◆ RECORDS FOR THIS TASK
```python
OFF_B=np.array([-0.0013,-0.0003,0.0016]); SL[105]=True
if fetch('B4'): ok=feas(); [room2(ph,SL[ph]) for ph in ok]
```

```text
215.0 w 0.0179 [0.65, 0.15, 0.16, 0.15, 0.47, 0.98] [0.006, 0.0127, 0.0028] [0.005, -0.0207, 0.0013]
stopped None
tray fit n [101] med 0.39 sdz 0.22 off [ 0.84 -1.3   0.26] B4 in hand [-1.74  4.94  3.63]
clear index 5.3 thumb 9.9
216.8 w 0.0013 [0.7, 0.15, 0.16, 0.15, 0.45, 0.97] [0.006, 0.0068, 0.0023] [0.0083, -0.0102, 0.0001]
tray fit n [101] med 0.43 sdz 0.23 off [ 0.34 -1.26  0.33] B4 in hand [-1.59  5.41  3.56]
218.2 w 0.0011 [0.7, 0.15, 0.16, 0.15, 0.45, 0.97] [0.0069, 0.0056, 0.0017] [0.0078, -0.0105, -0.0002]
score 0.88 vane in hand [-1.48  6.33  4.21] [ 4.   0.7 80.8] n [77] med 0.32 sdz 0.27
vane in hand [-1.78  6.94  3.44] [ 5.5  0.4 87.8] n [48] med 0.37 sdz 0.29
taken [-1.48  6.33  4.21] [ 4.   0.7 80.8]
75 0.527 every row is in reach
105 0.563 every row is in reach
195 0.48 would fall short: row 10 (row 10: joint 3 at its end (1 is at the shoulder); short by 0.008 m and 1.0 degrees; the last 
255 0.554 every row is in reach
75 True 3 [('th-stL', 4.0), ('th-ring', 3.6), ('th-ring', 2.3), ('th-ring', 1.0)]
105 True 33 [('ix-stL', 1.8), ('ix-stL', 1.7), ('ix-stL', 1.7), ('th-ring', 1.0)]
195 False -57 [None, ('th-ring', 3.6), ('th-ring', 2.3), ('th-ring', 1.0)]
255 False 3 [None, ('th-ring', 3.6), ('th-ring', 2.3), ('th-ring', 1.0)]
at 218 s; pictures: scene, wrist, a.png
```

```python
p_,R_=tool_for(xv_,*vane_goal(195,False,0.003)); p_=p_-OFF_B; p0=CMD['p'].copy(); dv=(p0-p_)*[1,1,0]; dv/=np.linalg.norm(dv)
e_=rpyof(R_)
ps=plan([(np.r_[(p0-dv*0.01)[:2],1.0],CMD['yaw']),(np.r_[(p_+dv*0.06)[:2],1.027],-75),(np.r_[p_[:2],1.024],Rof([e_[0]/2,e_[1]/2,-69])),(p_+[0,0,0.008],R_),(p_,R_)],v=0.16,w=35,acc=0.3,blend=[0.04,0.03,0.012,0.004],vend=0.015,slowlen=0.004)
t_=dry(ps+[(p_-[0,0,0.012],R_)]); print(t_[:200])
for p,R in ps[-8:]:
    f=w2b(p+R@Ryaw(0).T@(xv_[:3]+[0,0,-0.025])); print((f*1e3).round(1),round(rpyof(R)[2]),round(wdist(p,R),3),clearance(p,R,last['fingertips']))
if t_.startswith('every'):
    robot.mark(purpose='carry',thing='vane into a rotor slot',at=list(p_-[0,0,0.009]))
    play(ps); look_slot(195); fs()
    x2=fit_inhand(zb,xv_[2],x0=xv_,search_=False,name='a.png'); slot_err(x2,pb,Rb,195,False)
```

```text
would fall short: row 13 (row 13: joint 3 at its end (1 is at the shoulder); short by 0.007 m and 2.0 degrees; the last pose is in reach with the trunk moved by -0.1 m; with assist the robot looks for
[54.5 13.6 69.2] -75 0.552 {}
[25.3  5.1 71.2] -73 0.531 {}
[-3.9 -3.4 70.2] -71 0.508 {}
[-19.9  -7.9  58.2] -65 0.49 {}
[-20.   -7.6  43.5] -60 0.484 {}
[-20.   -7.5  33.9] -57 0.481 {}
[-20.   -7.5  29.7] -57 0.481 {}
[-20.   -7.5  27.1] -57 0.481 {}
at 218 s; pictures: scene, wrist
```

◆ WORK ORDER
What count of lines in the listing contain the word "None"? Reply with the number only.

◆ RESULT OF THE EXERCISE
3